August 23, 2016 — 5:00 AM EDT


  Proxy firm endorses link between compensation, stock returns

  Some say ‘lazy man’s metric’ won’t drive company performance

Institutional Shareholder Services has unintentionally taken on Hillary Clinton and Larry Fink. 

At the moment, ISS is winning. 

The proxy adviser, whose customers control a combined $25 trillion in assets, has helped drive the trend toward rewarding executives for share-price gains. Today, more than half the chief executive officers of S&P 500 companies receive compensation partly determined by shareholder return, according to Equilar Inc. That’s doubled since non-binding “say-on-pay” shareholder votes on compensation were introduced in 2011.

“ISS has been a major influence,” said Joe Sorrentino, managing director at executive compensation firm Steven Hall & Partners.

Both Clinton and Fink have called on companies to focus on long-term growth rather than stock moves. The Democratic presidential nominee has criticized short-term thinking as “quarterly capitalism’’ while the CEO of BlackRock Inc., the world’s largest asset manager, has denounced it as “earnings hysteria.”

Say On Pay

In its recommendations to subscribers, ISS compares a company’s CEO pay and its total shareholder return -- the change in stock price plus dividends paid -- to those of competitors. A mismatch between pay and three-year relative stock performance can result in ISS urging clients to vote against the company’s pay plan and reject directors serving on the board’s compensation committee.

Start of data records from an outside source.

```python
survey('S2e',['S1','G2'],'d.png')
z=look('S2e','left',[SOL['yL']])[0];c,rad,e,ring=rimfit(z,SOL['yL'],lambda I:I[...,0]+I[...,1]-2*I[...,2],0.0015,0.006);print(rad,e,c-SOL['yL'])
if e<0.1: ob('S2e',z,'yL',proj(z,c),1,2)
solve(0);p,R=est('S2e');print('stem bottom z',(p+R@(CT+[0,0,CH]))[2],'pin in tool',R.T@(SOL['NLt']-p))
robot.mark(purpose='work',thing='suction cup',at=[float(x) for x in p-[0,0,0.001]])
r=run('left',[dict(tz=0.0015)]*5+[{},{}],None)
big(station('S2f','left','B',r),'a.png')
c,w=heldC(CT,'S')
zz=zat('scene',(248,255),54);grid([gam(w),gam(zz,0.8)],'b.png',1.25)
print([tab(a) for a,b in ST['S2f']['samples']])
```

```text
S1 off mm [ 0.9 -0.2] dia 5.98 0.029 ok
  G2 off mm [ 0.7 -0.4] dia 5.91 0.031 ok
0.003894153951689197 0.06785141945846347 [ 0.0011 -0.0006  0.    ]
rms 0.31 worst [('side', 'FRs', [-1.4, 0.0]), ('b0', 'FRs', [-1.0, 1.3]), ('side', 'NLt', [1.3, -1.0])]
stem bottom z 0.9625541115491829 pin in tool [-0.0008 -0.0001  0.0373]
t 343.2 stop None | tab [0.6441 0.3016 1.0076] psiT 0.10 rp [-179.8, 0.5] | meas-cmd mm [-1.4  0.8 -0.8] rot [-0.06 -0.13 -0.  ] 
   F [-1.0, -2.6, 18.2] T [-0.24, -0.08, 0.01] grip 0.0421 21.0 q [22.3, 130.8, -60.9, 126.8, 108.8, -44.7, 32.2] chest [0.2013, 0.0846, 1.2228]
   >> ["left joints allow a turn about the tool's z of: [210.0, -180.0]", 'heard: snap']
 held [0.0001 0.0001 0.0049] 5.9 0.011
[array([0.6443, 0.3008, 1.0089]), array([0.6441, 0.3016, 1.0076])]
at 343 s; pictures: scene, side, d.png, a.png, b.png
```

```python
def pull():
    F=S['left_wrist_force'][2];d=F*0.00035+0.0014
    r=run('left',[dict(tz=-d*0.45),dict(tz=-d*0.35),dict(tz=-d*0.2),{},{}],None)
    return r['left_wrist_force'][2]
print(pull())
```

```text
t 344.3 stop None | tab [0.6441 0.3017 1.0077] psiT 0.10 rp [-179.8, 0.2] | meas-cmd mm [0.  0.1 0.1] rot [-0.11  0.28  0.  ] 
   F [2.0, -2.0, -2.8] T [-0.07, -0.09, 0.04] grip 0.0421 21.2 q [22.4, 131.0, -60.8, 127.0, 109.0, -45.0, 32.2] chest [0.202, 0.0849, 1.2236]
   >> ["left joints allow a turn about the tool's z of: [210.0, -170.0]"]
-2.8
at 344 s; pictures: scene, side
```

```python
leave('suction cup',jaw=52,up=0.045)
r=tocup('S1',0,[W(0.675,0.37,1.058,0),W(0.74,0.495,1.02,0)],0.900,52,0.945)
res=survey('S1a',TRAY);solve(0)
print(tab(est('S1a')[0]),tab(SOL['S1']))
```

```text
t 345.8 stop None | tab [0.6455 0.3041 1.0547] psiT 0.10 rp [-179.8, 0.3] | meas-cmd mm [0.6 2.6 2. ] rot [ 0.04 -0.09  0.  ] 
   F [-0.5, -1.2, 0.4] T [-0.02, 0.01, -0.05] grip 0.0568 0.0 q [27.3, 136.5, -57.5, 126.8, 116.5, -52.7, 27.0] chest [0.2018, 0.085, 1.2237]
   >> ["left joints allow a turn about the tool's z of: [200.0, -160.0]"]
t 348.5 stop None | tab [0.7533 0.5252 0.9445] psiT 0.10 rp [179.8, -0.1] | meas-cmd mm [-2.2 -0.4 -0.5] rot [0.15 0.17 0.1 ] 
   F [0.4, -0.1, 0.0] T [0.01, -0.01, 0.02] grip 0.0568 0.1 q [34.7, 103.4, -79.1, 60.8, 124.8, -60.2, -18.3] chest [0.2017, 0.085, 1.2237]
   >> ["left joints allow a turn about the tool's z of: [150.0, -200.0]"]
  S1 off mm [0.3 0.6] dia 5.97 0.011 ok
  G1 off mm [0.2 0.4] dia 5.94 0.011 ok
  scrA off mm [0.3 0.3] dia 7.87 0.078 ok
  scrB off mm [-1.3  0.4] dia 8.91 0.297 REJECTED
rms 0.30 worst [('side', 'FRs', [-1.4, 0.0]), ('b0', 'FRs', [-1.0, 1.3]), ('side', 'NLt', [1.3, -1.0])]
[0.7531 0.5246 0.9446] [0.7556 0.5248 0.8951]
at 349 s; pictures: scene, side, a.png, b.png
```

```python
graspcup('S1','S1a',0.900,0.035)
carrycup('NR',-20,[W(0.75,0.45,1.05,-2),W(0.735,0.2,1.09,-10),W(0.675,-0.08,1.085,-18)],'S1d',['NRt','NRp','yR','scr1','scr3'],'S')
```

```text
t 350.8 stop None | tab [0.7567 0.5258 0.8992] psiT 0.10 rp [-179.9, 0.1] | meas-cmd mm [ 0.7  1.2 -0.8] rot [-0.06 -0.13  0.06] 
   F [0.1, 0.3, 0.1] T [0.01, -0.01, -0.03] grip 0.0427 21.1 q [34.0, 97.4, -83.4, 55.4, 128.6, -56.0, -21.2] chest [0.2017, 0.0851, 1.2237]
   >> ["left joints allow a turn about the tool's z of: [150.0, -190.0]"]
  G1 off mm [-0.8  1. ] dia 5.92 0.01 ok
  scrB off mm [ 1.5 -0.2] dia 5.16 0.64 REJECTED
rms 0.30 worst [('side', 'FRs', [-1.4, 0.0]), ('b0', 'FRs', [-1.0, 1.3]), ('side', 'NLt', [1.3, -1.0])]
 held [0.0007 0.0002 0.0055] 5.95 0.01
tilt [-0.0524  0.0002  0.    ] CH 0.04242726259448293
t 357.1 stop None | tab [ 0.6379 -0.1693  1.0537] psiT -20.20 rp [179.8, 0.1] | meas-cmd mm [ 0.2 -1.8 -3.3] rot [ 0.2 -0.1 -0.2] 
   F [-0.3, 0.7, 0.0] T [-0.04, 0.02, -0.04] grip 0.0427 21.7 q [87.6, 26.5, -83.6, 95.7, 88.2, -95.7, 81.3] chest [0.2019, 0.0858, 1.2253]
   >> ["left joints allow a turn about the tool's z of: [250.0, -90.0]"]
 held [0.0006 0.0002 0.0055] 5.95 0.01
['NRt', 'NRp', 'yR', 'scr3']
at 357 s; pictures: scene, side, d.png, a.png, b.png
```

Big investors such as BlackRock employ their own proxy analysts to comb through compensation data to prepare for shareholder meetings. Smaller money managers, on the other hand, tend to rely on advisers. ISS’s recommendations aren’t binding, but research suggests that ISS reports can affect as much as 20 percent of the shareholder vote, according to David Larcker, a professor of accounting at Stanford University.

That would worry any director. “Against” votes can draw the attention of reporters, help fuel activist investor campaigns and embarrass directors. That’s made Rockville, Maryland-based ISS a force in U.S. boardrooms and resulted in stronger ties between executive pay and stock returns.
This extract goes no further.